I love a good slow cooker meal - especially on a chilly Sunday morning. I roll into the kitchen in my PJ's, toss all of the ingredients into the pot and forget about it for hours until the amazing smell reminds me that dinner. is. already. done!

This particular slow cooker meal is one of my absolute favorites. My husband loves it, it takes only 10 ingredients in total and it results in amazing leftovers. I present to you... Mississippi pot roast with cheesy, creamy, delicious gouda grits.



When I make this pot roast for my husband & I in my slow cooker I use a 3 lb chuck roast (I've also used rump and round roasts which are also boneless and work just fine).

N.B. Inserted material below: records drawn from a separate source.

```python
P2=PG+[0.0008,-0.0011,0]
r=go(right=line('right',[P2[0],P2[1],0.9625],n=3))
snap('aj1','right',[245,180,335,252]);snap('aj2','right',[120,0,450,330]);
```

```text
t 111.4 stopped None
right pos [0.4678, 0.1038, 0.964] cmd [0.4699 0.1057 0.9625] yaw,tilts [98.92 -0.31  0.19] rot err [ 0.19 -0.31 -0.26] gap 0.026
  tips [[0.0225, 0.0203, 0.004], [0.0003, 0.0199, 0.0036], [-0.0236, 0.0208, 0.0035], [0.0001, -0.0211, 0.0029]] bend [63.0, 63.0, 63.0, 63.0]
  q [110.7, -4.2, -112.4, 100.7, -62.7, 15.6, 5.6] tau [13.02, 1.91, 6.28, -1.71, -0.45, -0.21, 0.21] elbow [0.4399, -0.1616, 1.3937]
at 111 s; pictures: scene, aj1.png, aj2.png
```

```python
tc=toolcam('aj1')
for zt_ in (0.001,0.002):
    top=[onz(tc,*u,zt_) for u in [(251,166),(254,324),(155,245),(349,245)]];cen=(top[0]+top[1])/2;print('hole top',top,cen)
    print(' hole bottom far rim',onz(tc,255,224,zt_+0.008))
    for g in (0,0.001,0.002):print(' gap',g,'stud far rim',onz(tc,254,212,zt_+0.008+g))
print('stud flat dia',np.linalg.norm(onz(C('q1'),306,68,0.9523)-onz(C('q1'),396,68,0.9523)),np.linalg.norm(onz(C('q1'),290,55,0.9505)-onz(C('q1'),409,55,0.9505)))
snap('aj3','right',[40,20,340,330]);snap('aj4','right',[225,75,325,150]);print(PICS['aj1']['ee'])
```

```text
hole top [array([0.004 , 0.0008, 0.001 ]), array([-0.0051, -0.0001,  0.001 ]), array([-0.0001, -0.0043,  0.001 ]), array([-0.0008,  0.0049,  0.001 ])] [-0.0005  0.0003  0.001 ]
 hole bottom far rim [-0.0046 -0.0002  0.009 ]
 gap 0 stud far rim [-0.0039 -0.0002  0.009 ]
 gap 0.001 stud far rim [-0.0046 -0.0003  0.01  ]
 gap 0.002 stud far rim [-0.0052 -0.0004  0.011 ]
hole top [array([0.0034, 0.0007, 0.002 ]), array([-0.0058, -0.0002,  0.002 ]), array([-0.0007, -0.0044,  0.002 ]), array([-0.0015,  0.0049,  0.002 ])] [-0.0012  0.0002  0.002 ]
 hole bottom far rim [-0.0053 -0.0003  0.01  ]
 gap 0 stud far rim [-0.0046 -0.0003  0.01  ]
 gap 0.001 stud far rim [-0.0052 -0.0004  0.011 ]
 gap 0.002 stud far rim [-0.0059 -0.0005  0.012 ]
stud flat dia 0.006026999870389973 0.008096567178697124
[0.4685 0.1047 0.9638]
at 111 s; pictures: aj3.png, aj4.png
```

This yields plenty for both of us and a few portions of leftovers for lunches. 

Place the roast into the bottom of the cooker and sprinkle the gravy & dressing packets directly onto the roast. You can then pop 5-7 (depending on size) pepperoncini peppers around the roast and drizzle about half the juice from the jar over top.


Then all you've gotta do is pop in a stick of butter (either on top of the roast or nestled on the sides), cover and set on low for the next 8-10 hours.


After the scent has tantalized you for hours, check the roast to see if it's nice and tender. It should be nearly falling apart and juicy, juicy, juicy.

This roast is pretty much foolproof so do not worry about overcooking it. I once cooked it for 8 hours on a Sunday, put straight into the fridge (in the slow cooker pot with lid on) and cooked again on low the next day for a few hours...it still turned out amazing.


When you are happy with the tenderness, turn off the slow cooker and remove the lid so it can cool a bit. Once you can get in there without scalding yourself, shred some of the meat so it is easy to serve and soaks up more of those juuuuuices.



While the meat is cooling, take some time to whip up the perfect vehcile for this pot roast - cheesy gouda grits.

Combine the grits (I order mine on Amazon here and keep in a baggie in the freezer for freshness), chicken broth, milk (or half-and-half or cream...whatever you have) in a sauce pot with a sprinkle of salt. Bring to a boil while stirring frequently, then cover and lower the heat to simmer for about 20-25 minutes. Give this a stir occasionally and keep an eye - the milk can cause it to boil over.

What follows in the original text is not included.